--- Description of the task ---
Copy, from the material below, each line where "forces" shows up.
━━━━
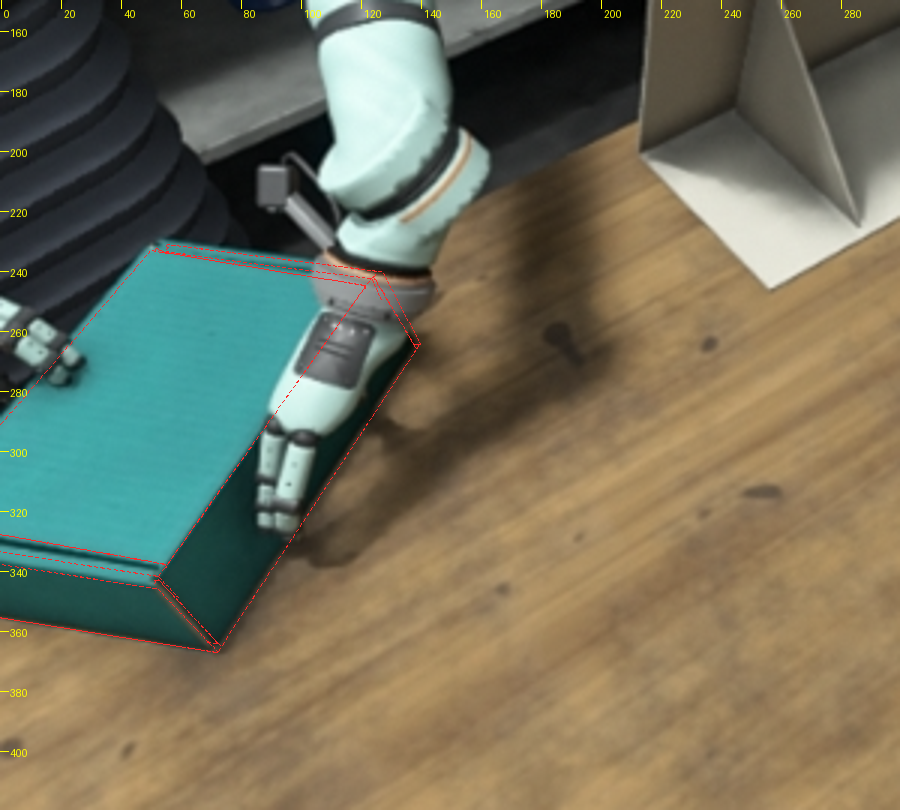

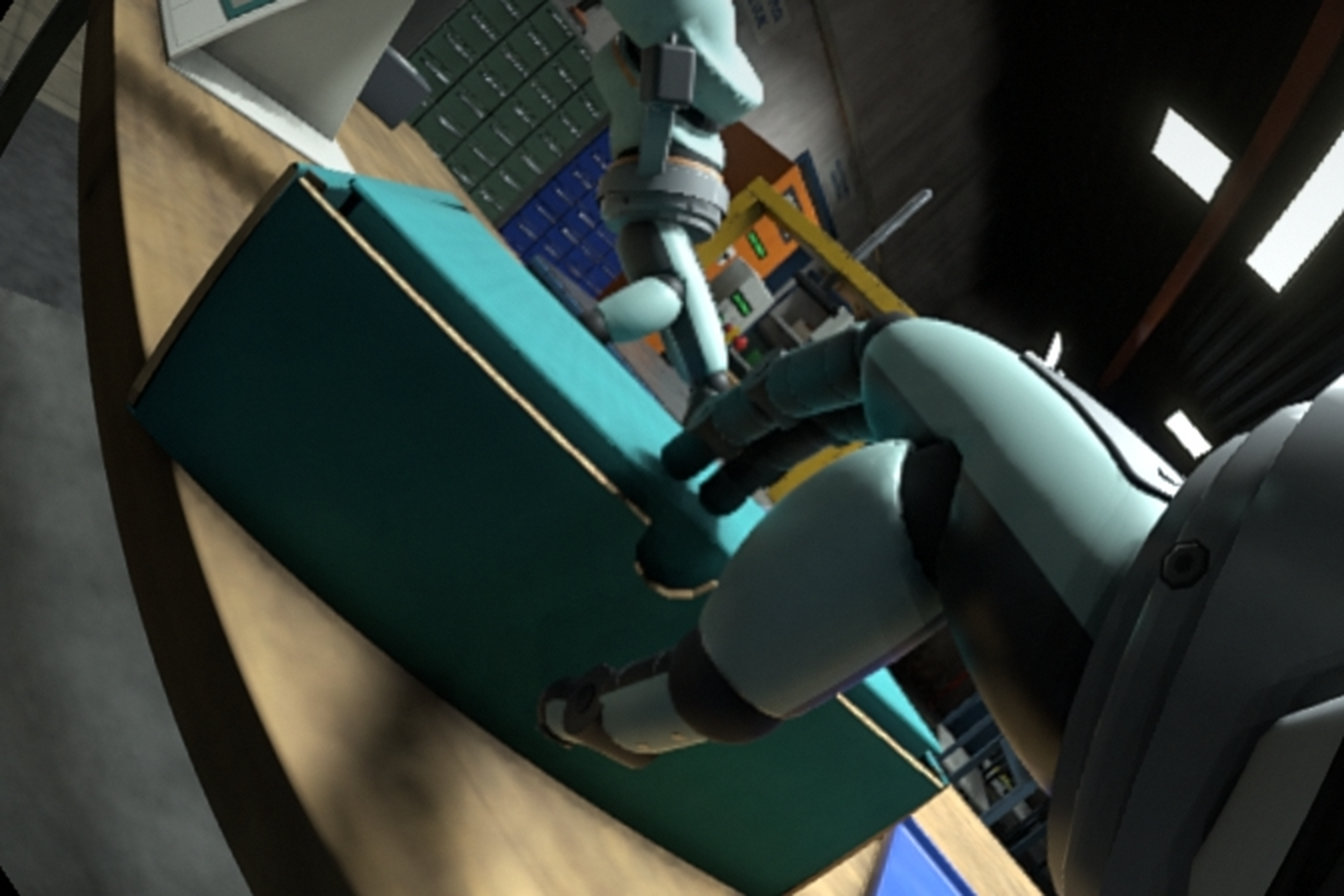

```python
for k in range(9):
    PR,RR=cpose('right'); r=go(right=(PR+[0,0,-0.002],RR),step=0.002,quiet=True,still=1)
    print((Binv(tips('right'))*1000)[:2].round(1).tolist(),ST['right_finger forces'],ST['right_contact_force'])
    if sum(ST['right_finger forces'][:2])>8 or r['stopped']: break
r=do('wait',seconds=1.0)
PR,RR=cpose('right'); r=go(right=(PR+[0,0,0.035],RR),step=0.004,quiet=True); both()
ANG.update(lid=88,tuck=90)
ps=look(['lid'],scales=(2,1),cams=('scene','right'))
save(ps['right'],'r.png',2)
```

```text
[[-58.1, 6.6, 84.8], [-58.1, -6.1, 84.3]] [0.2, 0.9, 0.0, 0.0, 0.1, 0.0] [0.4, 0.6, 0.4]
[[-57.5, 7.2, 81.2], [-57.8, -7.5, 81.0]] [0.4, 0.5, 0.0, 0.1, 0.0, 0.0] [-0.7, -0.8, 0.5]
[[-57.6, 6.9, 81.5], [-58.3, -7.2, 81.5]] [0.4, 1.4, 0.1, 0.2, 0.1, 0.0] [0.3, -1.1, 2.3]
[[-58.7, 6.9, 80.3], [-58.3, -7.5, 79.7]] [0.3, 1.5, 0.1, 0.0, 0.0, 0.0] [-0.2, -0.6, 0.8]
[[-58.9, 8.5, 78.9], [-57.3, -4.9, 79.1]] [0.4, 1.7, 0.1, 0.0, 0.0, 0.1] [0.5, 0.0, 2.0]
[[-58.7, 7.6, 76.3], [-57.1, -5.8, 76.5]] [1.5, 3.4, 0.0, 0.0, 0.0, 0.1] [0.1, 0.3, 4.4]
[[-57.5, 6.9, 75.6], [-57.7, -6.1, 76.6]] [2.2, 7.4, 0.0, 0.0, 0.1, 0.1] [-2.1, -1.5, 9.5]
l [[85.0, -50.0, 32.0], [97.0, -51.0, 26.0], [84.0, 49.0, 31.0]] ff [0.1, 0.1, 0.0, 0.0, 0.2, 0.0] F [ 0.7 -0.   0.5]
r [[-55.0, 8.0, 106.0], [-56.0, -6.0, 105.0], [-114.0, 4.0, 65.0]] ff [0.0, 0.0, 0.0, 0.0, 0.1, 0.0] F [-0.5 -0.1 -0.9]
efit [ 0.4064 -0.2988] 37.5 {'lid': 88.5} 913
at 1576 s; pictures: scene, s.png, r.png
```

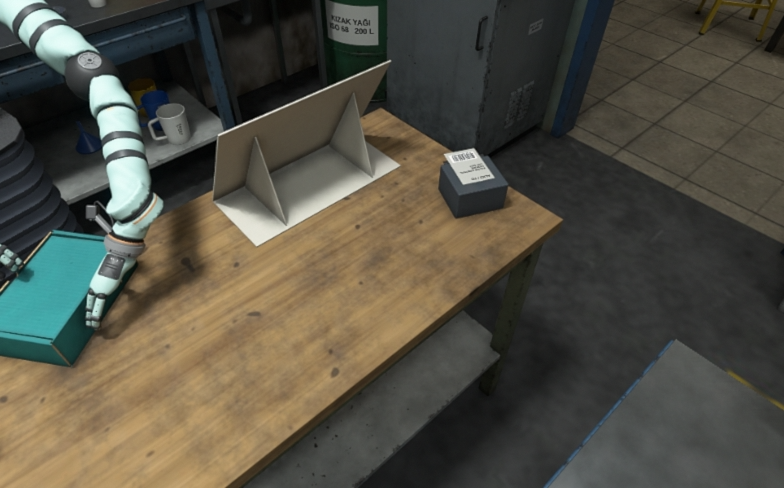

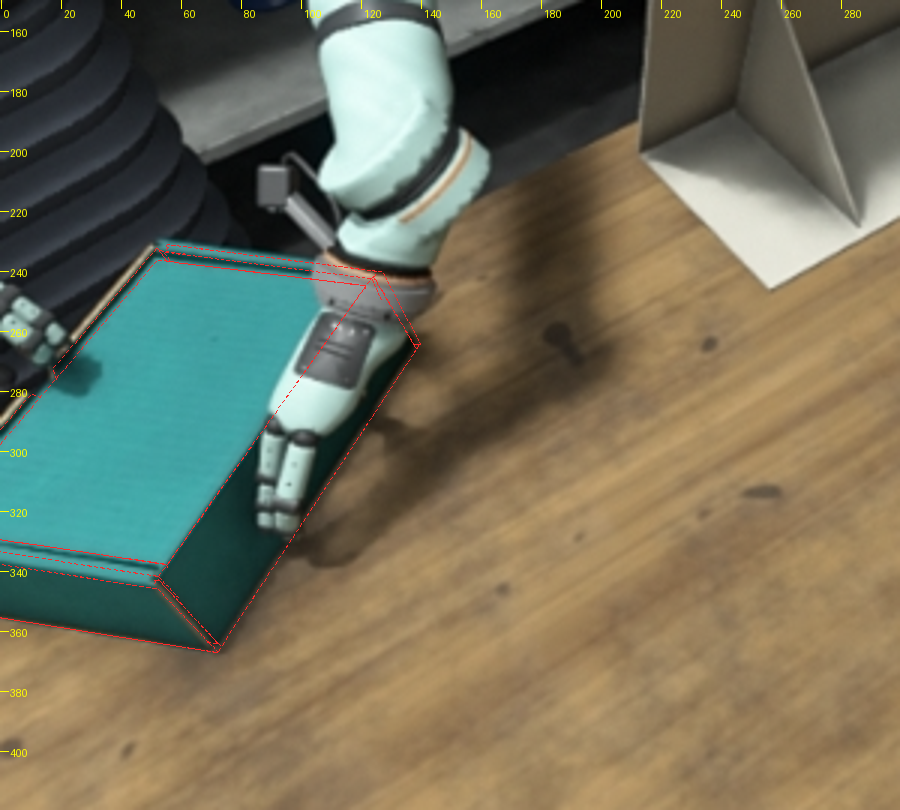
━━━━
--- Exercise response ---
    print((Binv(tips('right'))*1000)[:2].round(1).tolist(),ST['right_finger forces'],ST['right_contact_force'])
    if sum(ST['right_finger forces'][:2])>8 or r['stopped']: break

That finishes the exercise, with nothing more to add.